The monthly premium for a high deductible plan is lower than a comparable plan with a lower deductible.
High deductible plans become more attractive the greater the premium savings because you can contribute the premium savings to your HSA.
High deductible plans also make more sense if you can contribute the annual maximum to your HSA ($3,400 individual / $6,750 family). These are not use or lose dollars. You keep building them year after year.
Renew your high deductible plan if you have the deductible amount in your HSA already.
I don’t see how it would make sense to buy a lower deductible plan with a higher premium if you have your plan’s deductible in your HSA. Continue to fund your HSA with the premium savings and renew your high deductible plan.
My Renewal Decision
I have used a high deductible health plan for the last two years (2015 and 2016). I contributed the annual maximum to my HSA.
In early 2016 I had cataract surgery in my left eye that cost me $2,700. I used my HSA dollars to pay these expenses.
My 2017 renewal decision involved knowing that I will need to have surgery in the right eye. I just don’t know when.
I am waiting to do the surgery mainly because my vision is fine. And, more important, there are no risk-free interactions with our health care system. So I didn’t want to rush into it.
But I could potentially be on the hook for another $2,700 (the cost of the right eye) in 2017 assuming no other health issues.
I shopped for a high deductible plan with a lower deductible. My current plan for 2017 has a $5,000 deductible.

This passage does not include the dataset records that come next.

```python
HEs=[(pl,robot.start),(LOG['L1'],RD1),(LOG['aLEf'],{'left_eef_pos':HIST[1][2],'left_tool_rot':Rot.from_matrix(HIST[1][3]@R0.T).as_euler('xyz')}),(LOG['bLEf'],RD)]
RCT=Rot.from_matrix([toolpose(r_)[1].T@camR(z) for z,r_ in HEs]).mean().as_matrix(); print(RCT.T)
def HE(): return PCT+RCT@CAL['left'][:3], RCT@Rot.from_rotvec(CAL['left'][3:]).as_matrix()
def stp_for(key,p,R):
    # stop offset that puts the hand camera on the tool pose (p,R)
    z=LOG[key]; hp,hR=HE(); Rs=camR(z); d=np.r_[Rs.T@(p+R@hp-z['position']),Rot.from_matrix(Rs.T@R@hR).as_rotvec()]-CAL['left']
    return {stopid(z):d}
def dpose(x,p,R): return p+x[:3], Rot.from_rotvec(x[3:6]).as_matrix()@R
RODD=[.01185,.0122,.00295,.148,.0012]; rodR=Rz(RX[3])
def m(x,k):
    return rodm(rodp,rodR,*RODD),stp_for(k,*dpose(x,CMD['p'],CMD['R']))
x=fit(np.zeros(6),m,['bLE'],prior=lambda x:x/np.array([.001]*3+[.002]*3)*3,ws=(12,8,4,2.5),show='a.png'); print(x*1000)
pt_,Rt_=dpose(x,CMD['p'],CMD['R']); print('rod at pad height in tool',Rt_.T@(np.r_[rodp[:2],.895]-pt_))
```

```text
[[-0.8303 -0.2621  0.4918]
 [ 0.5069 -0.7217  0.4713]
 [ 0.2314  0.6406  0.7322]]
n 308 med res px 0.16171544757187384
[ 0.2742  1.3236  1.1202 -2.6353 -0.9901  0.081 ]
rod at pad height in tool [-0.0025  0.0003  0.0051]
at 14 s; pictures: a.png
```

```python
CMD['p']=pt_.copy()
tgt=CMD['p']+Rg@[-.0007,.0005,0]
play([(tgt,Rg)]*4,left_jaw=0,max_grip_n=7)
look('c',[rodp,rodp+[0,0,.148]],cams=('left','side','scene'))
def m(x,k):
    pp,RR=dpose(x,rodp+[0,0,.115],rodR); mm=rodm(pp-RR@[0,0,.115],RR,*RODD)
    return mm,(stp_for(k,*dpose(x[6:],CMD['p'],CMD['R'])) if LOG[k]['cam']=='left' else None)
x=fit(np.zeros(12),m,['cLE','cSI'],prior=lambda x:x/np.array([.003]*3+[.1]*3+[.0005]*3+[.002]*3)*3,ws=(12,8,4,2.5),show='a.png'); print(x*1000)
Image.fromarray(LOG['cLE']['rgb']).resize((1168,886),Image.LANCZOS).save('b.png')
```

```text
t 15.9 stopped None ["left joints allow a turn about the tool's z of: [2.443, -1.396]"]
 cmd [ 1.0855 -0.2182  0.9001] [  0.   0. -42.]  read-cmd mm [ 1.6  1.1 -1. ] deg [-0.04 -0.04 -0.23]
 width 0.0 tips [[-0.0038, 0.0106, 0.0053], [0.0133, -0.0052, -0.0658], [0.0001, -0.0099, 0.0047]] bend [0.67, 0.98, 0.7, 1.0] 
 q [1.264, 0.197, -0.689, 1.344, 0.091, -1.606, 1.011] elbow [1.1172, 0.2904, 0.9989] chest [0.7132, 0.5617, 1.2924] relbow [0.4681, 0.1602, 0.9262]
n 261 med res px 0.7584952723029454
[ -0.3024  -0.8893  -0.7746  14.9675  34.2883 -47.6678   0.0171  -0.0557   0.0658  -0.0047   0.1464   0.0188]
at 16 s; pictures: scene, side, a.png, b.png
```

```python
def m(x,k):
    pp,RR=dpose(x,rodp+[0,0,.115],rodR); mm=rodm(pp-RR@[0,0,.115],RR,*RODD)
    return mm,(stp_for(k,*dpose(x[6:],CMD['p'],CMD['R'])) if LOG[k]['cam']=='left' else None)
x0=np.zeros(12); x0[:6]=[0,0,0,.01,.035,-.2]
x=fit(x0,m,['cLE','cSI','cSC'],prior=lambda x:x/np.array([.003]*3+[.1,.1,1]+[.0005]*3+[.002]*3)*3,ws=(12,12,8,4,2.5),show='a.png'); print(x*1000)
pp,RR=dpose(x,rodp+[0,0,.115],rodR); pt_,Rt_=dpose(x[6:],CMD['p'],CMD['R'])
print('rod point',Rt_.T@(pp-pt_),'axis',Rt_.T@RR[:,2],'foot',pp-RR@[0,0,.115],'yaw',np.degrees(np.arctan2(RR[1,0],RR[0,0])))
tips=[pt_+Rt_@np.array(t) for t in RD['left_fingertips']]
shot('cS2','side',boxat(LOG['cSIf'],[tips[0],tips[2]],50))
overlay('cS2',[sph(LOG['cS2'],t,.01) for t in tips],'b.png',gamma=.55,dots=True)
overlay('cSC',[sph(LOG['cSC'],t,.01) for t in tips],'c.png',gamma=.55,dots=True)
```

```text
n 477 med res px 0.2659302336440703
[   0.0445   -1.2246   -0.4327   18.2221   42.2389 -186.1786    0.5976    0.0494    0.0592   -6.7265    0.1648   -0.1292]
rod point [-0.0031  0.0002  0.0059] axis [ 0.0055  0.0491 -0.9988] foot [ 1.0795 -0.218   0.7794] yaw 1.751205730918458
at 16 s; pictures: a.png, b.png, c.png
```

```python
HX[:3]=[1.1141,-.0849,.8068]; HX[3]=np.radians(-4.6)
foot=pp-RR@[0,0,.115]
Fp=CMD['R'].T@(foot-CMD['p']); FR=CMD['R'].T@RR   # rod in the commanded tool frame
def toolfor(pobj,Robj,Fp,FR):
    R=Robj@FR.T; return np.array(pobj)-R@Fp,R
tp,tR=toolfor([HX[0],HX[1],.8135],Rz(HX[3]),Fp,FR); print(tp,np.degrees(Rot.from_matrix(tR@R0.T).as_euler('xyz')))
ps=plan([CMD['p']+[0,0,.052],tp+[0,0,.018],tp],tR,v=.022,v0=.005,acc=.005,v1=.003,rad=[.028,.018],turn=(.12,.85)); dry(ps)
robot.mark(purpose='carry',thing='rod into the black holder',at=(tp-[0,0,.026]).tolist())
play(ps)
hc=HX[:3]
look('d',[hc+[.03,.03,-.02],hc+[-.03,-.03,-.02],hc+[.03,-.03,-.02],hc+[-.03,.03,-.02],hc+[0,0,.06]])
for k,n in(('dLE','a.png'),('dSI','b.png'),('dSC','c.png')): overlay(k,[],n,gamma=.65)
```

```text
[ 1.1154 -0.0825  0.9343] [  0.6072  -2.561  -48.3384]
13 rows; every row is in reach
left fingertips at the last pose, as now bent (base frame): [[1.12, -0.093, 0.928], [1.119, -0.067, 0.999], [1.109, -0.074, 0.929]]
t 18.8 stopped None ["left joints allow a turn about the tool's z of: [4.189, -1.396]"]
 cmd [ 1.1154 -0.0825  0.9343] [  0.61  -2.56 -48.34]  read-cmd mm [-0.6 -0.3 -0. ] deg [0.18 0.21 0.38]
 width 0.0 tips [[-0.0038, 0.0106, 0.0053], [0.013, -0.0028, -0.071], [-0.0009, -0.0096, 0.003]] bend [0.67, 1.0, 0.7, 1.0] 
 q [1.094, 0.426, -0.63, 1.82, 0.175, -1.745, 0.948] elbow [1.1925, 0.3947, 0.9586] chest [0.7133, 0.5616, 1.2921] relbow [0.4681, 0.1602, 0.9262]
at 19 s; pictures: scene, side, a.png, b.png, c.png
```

The next lower deductible plan is one with a $2,000 deductible.
I could buy a plan with a $500 deductible, but I wouldn’t be able to use a HSA because the deductible must be $1,300 or more to qualify for a HSA.
The premium savings from my current plan are $1,044/year for the $2,000 deductible plan and $2,832/year for the $500 deductible plan.
If I pay $1,044 more in premiums for the $2,000 deductible plan, I will save $700 if I have the surgery ($2,700 surgery costs – $2,000 deductible). I’ll still have to pay the $2,000. This tradeoff (pay $1,044 and save $700) is not in my favor.
Likewise, if I pay $2,832 more in premiums for the $500 deductible plan, I will save $2,200 if I have the surgery ($2,700 surgery costs – $500 deductible). This trade-off (pay $2,832 and save $2,200) is worse than the plan with a $2,000 deductible. Plus, I wouldn’t be able to contribute to my HSA for future use. This didn’t seem the way to go. I would be over paying for coverage that I may not need.
I decided to buy the plan with the $5,000 deductible and to contribute the maximum to the HSA. If I need the surgery then I won’t be out any more money than if I had bought the lower deductible plan. But I if I don’t need the surgery then I am better off with a fatter HSA at the end of 2017.
In sum, decide whether to renew your policy by balancing your expected health care needs with the premium savings and the amount you can contribute to your HSA and your current HSA balance.